Perhaps you’ve been staggering around, drooling, staring off into space, and pawing without coordination at miscellaneous objects within your reach. Perhaps you’re a zombie. Perhaps it’s Monday morning, Jim’s still lurking around the coffee pot, and the idea of discussing your weekend with Jim makes you twitch with sensations of oncoming spontaneous combustion, so you haven’t had your coffee yet. Perhaps I’m already getting way off-topic and thinking about the wrong sort of zombies.

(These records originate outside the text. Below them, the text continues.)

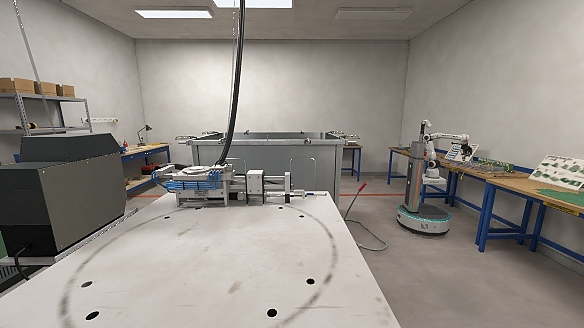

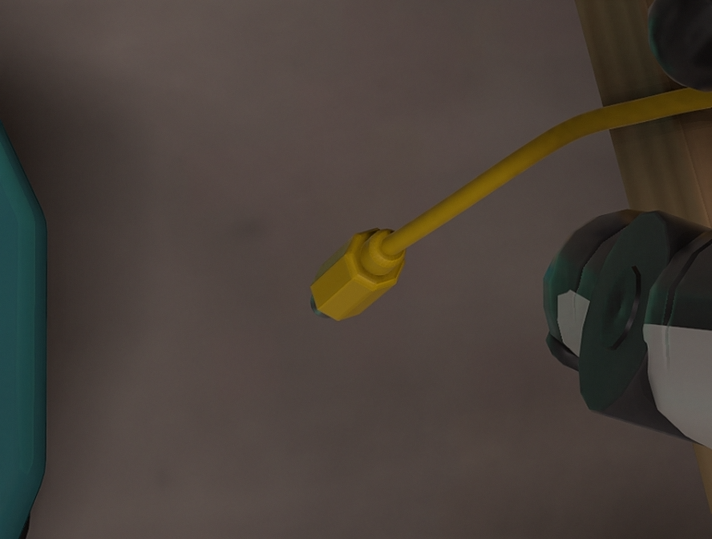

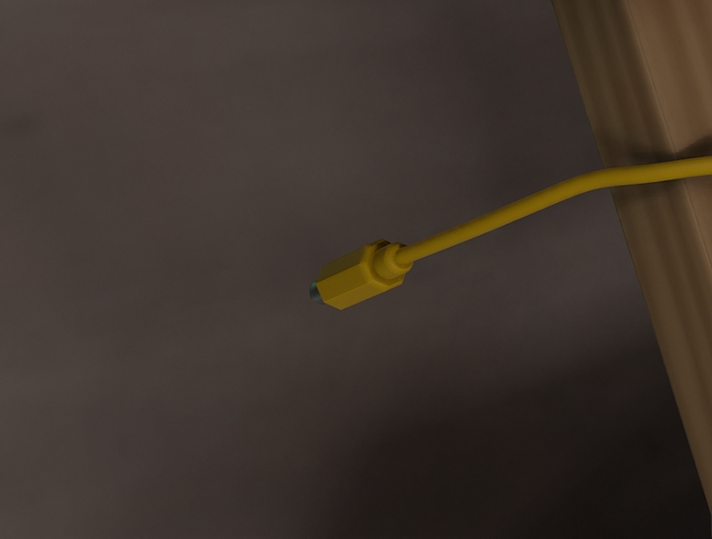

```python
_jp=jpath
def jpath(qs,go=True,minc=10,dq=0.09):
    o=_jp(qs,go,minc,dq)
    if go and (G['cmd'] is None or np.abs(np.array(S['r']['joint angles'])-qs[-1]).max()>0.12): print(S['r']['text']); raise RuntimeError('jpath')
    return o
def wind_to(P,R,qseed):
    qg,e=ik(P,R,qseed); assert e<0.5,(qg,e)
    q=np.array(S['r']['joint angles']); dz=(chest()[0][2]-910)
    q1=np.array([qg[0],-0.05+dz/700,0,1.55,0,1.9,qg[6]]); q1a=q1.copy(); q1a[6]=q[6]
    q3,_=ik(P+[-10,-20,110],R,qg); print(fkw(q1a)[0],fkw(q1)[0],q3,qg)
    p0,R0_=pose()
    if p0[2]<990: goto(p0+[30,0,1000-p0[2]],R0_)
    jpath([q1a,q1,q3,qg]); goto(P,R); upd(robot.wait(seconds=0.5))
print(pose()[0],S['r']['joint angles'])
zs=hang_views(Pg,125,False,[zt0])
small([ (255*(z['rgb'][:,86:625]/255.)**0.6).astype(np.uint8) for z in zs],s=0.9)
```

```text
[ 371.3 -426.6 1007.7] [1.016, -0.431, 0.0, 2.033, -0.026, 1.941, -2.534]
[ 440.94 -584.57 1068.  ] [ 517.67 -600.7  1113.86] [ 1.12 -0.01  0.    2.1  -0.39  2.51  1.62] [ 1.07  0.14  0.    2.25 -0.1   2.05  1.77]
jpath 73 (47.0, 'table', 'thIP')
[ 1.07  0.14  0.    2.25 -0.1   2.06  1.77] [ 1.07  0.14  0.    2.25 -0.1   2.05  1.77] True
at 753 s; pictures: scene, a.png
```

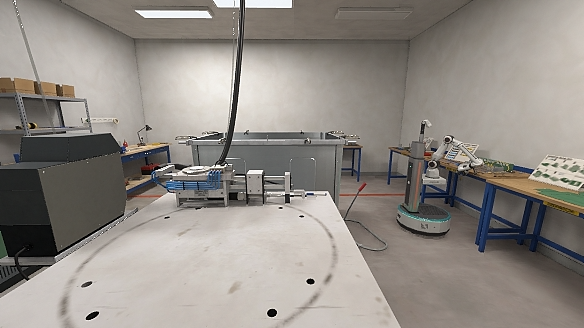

Many people assume that spam’s primary purpose is to sucker you into buying supplements that will fail to make any of your various organs grow larger. But a significant chunk of the spam circulating out there in the email ether has one directive: hijack new email accounts to proliferate the spread of more spam. Computers taken over in this way become part of what’s known as a robot network, or botnet, and are often referred to as “zombies.”
Spammers commonly use spam messages to bring more random, under-protected email accounts into the ranks of their zombie armies. Many botnets are comprised of tens or hundreds of thousands of the millions of home and business computers that have been compromised, and they are the source of the overwhelming majority of all spam, as the Federal Trade Commission reported in a recent consumer alert.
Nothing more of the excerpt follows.